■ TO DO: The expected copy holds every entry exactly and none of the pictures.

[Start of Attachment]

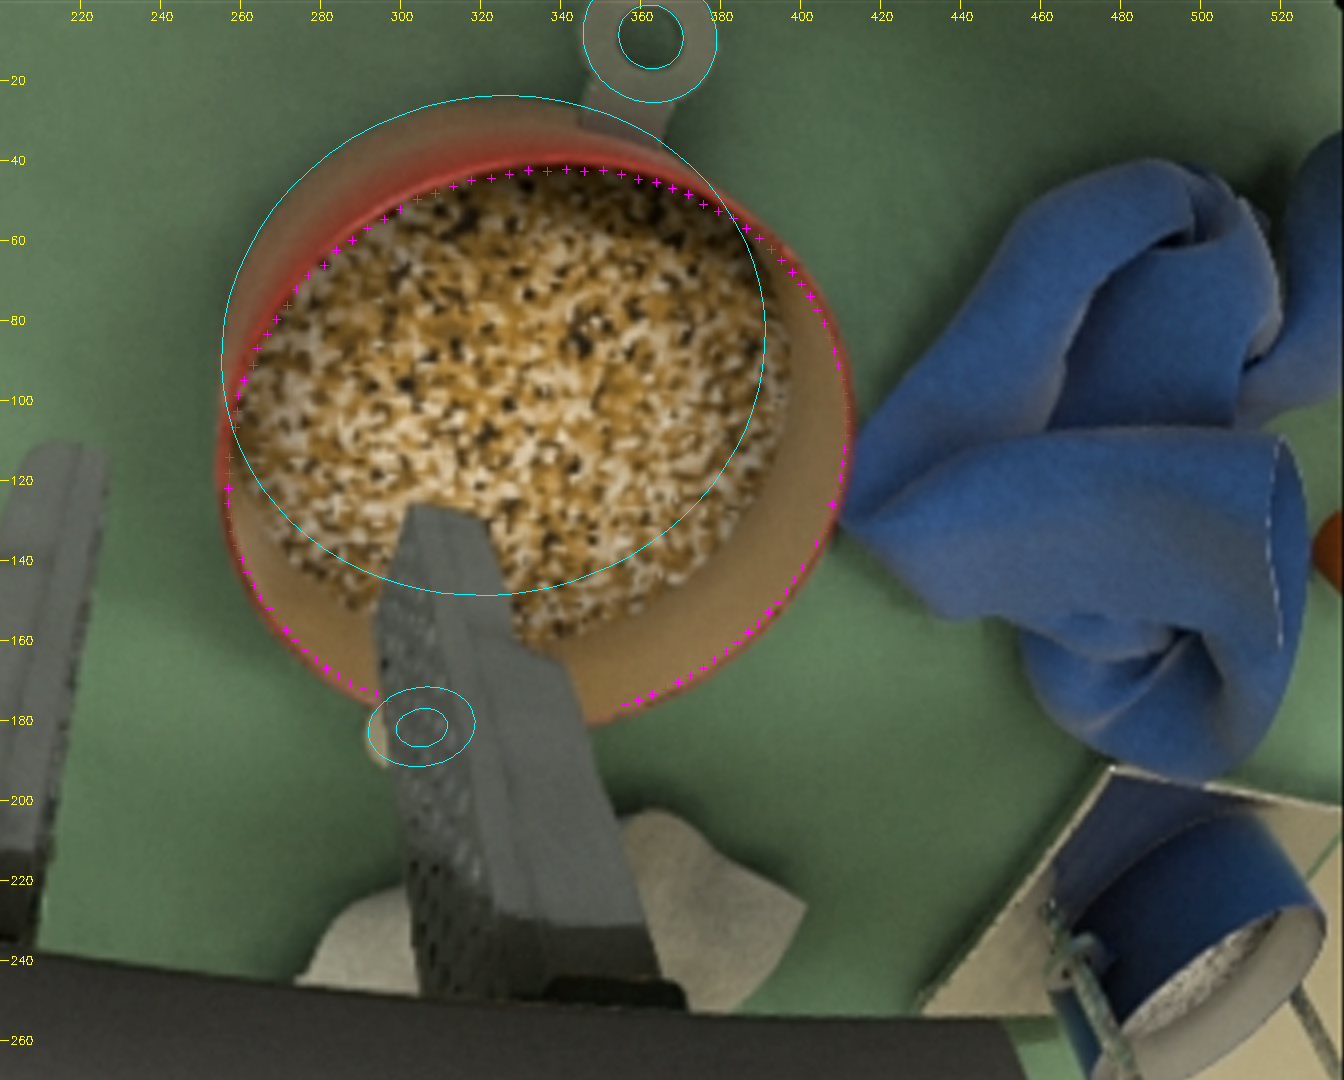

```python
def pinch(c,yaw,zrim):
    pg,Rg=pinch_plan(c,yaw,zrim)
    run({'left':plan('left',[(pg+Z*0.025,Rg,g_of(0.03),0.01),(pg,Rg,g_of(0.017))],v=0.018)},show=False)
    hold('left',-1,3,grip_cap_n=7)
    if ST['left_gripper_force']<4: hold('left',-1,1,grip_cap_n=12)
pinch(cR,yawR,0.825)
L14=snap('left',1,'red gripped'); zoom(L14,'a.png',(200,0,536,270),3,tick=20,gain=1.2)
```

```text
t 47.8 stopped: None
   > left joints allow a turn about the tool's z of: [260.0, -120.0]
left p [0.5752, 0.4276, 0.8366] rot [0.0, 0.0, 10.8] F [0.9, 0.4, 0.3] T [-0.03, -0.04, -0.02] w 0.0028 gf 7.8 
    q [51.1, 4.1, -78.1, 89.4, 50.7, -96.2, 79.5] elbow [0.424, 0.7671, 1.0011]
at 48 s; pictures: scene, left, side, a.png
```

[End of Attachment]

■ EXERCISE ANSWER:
```python
def pinch(c,yaw,zrim):
    pg,Rg=pinch_plan(c,yaw,zrim)
    run({'left':plan('left',[(pg+Z*0.025,Rg,g_of(0.03),0.01),(pg,Rg,g_of(0.017))],v=0.018)},show=False)
    hold('left',-1,3,grip_cap_n=7)
    if ST['left_gripper_force']<4: hold('left',-1,1,grip_cap_n=12)
pinch(cR,yawR,0.825)
L14=snap('left',1,'red gripped'); zoom(L14,'a.png',(200,0,536,270),3,tick=20,gain=1.2)
```

```text
t 47.8 stopped: None
   > left joints allow a turn about the tool's z of: [260.0, -120.0]
left p [0.5752, 0.4276, 0.8366] rot [0.0, 0.0, 10.8] F [0.9, 0.4, 0.3] T [-0.03, -0.04, -0.02] w 0.0028 gf 7.8 
    q [51.1, 4.1, -78.1, 89.4, 50.7, -96.2, 79.5] elbow [0.424, 0.7671, 1.0011]
at 48 s; pictures: scene, left, side, a.png
```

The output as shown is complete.